How will intellectual property keep pace?
In the face of continuous innovation, intellectual property law faces some challenges. Patents, for example, are often issued based on design or on how something is made, such as a single transistor or the arrangement of sub-systems in a chip.
However, the highly integral functions that go into the design and manufacture of transistors or chips complicate intellectual property legal matters. For example, in chipmaking there are certain widely understood standards in the chip fabrication sequence or in circuit design that everyone used at the time a patent was issued – sometimes those standards end up incorporated in claim language. References that highlight such a feature might be hard to find because the standard was so well understood as a requirement, so a contextual understanding of the prior art at the time the patent was issued is needed.
To add another significant complication, there are thousands of steps involved in building chips, so a particular aspect, such as an insulating layer, that was part of the process may be difficult to detect, even with the best instrumentation. “Understanding the context of a patent requires a lot of knowledge about how these things are usually made. Additionally, the combination of claim language and the context of the specification is meant to be understood by a specialist and can be unfamiliar to even technical experts in closely related fields.” Stanley explained.

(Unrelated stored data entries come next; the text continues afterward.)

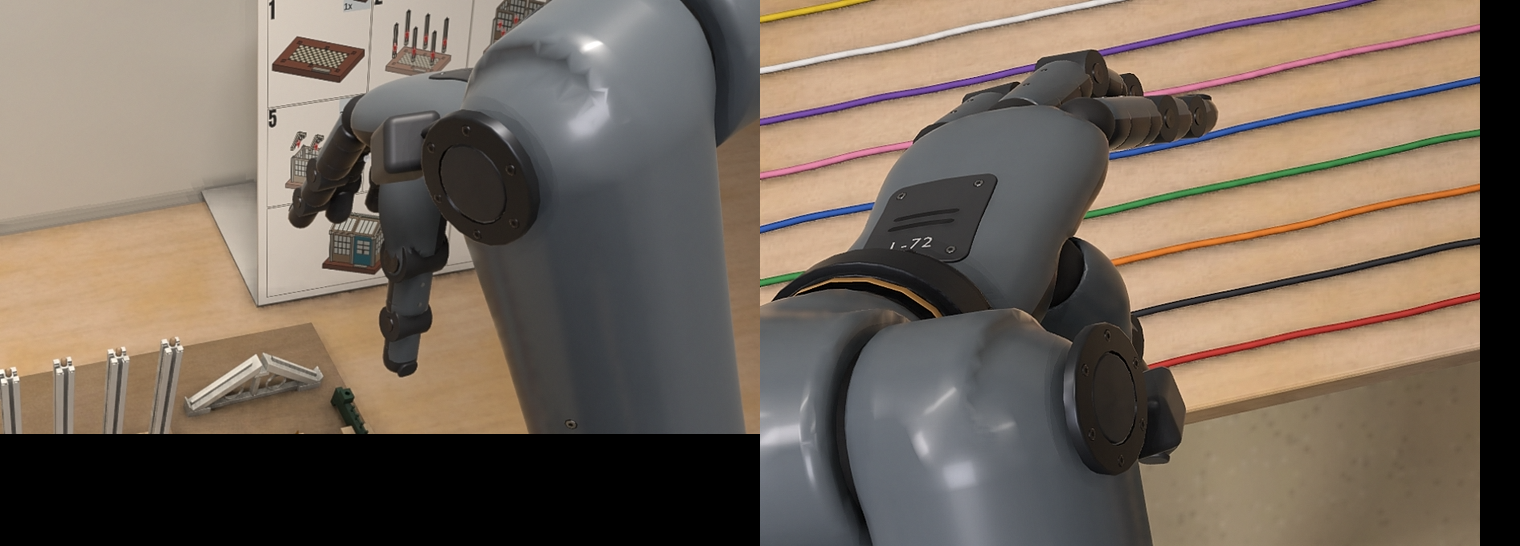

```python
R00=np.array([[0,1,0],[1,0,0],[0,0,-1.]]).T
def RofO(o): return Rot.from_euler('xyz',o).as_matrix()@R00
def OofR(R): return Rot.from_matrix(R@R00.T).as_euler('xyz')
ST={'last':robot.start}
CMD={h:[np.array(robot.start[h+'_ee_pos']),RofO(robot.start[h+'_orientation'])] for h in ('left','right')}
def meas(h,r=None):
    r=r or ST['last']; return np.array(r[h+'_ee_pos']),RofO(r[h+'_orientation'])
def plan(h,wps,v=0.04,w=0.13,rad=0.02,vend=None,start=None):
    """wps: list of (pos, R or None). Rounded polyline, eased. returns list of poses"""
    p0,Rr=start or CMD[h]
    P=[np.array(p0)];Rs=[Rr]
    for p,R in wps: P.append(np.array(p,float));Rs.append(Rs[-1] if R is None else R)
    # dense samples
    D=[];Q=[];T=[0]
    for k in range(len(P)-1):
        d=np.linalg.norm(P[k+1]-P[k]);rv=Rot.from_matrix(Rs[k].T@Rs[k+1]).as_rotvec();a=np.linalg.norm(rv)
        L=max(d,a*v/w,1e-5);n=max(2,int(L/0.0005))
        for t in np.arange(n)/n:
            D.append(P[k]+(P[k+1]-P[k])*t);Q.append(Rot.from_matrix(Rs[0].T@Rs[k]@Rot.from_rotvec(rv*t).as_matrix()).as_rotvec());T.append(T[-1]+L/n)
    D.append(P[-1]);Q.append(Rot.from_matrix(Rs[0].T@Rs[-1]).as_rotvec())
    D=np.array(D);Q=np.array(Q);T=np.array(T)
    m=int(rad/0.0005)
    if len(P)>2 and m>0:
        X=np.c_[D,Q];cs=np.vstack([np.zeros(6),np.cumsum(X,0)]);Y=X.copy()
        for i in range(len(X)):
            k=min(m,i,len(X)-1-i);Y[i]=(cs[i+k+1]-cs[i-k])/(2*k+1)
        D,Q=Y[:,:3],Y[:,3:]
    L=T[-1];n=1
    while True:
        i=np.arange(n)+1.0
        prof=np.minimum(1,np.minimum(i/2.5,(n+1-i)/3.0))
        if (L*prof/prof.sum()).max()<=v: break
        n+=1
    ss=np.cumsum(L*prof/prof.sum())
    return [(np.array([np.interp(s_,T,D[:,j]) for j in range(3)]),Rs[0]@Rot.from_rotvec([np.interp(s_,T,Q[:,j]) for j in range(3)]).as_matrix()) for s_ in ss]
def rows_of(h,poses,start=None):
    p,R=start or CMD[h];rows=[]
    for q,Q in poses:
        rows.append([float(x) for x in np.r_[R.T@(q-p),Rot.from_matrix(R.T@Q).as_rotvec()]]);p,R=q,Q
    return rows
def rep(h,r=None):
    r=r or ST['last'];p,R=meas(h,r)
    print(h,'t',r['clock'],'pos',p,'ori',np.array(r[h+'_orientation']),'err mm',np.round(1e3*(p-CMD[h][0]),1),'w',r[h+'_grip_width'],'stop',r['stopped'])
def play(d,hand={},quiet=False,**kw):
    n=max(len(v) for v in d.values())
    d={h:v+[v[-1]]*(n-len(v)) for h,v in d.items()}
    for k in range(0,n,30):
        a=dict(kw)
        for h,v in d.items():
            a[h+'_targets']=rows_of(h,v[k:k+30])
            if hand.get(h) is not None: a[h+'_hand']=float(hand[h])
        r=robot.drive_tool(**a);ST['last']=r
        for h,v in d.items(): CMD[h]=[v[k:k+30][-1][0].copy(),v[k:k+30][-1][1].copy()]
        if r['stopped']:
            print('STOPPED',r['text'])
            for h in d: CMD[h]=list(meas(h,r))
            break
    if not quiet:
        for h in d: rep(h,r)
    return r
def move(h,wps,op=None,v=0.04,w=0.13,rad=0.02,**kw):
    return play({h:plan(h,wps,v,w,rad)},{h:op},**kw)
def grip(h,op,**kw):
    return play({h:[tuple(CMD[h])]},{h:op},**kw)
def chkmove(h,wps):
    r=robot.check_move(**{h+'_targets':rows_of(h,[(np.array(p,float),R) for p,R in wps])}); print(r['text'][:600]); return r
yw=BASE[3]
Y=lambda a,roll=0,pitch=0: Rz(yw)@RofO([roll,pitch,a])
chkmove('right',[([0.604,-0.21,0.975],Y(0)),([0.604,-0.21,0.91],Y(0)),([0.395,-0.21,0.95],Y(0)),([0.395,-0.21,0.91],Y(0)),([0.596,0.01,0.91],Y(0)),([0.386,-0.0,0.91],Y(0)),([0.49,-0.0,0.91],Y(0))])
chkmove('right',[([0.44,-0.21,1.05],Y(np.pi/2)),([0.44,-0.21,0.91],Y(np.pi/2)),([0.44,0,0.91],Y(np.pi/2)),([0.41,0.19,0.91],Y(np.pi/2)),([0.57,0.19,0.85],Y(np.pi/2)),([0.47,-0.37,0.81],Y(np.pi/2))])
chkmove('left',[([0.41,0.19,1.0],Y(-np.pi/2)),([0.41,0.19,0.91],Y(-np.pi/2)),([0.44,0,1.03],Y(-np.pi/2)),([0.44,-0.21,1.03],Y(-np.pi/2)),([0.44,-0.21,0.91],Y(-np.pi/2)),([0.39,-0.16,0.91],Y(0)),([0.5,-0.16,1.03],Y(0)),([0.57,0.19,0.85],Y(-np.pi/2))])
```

An issued patent might be proven invalid based on obviousness (prior art), but it may have been prior art that wasn’t apparent to the person getting the patent or to the reviewer at the time of application. In the last 10 years, the shift to inter partes reviews (IPR) helps alleviate some of the complications by providing an efficient alternative to traditional patent litigation and because the review board judges are much better equipped to understand the highly technical details on which many of these patents are based.
As new technologies such as chip level AI advance, such patent disputes can only become more complex, requiring a strong background in the entire manufacturing process as well as a solid understanding of past technologies, in order to provide an effective analysis in any individual case.